First group of community college students accepted into UC Riverside California Medicine Scholars Program


UC Riverside School of Medicine welcomes its first class of California Medical Scholars. This is her 37 community college students in upstate Southern California who receive individualized academic support on their way to medical school.

The first class is part of the California Medical Scholarship Program (CMSP), a new state-funded initiative to diversify the primary care physician workforce and address a pressing shortage in the medical workforce. CMSP is a key part of the state’s strategy to close a shortage of more than 4,000 primary care physicians by 2030 and address widening disparities in access to care in rural areas and underserved communities. part.

The School of Medicine’s Pathways program has enhanced community college outreach over the years, including piloting community college instruction with medical students in 2021-2022.
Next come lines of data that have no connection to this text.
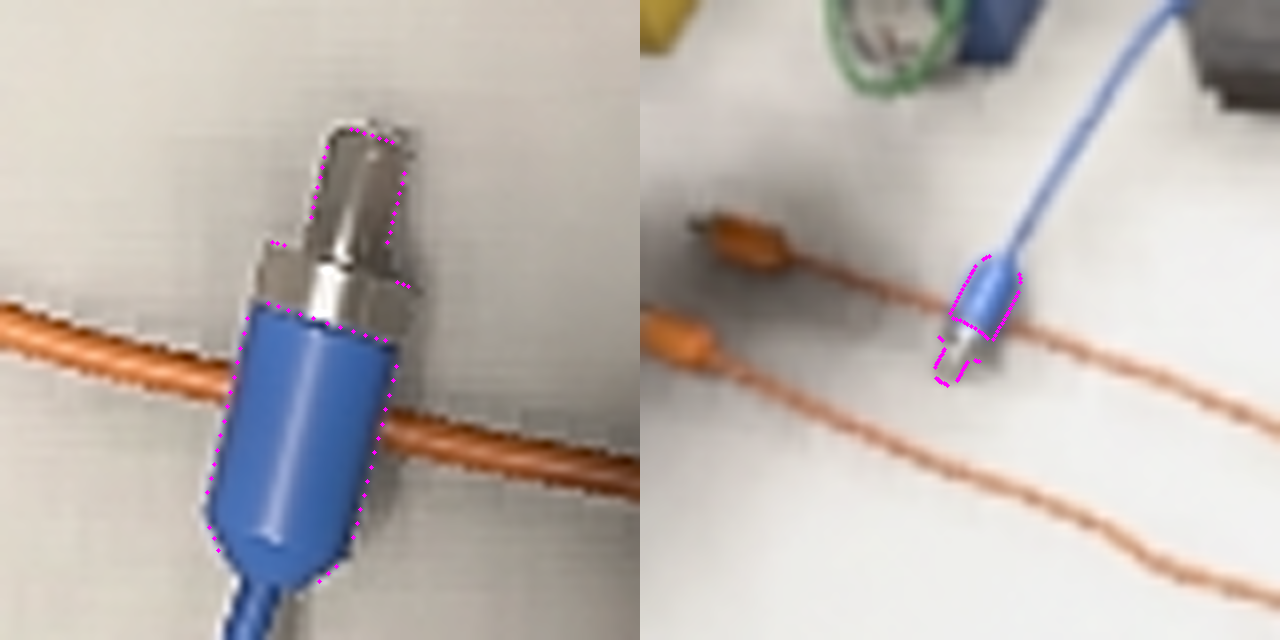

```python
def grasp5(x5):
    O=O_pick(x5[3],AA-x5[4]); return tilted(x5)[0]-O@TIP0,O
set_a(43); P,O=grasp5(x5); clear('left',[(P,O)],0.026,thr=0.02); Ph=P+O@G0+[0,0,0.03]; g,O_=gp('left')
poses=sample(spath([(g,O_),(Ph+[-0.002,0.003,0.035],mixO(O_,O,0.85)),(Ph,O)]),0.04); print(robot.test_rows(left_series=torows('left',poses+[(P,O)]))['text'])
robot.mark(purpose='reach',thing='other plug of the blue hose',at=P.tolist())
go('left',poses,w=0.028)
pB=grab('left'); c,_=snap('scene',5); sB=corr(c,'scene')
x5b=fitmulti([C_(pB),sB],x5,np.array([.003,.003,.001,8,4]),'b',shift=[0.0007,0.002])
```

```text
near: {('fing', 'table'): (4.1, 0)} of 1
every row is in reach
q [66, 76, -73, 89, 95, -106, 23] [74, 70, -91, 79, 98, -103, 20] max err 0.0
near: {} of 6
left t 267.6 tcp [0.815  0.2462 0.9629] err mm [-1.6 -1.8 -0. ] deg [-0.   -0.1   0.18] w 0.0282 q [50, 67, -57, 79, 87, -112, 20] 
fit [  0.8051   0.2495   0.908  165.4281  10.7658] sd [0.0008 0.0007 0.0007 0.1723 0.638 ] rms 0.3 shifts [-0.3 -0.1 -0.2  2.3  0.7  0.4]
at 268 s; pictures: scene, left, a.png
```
A community college student visits a medical school lab.

Community college students visit a lab at the UCR School of Medicine. (UCR/Faculty of Medicine)

“CMSP is thrilled that community college students will be part of a four-year pathway program from community college to medical school, complete with mentorship, internships and professional development.” The thing is that students are part of a local and statewide resource network.This program aligns with our mission to develop unique physicians, especially to fill the local primary care physician shortage. I do.”

Scholars are offered a variety of mentoring, internships and volunteer medical experiences through the Regional Health Opportunity Hub (RHHO) based at UCR College of Medicine. You will also receive support, including mentoring and networking opportunities with medical professionals and medical students.

“Education and health professionals, community representatives, and stakeholders and advocates for workforce development, health workers, and educational equity worked hard last year to recruit the first cohort of students. “Starting this spring, the program will offer these new academics an opportunity that they may not have had to take on the path to medical school, and ultimately to work as a physician in California. will start.”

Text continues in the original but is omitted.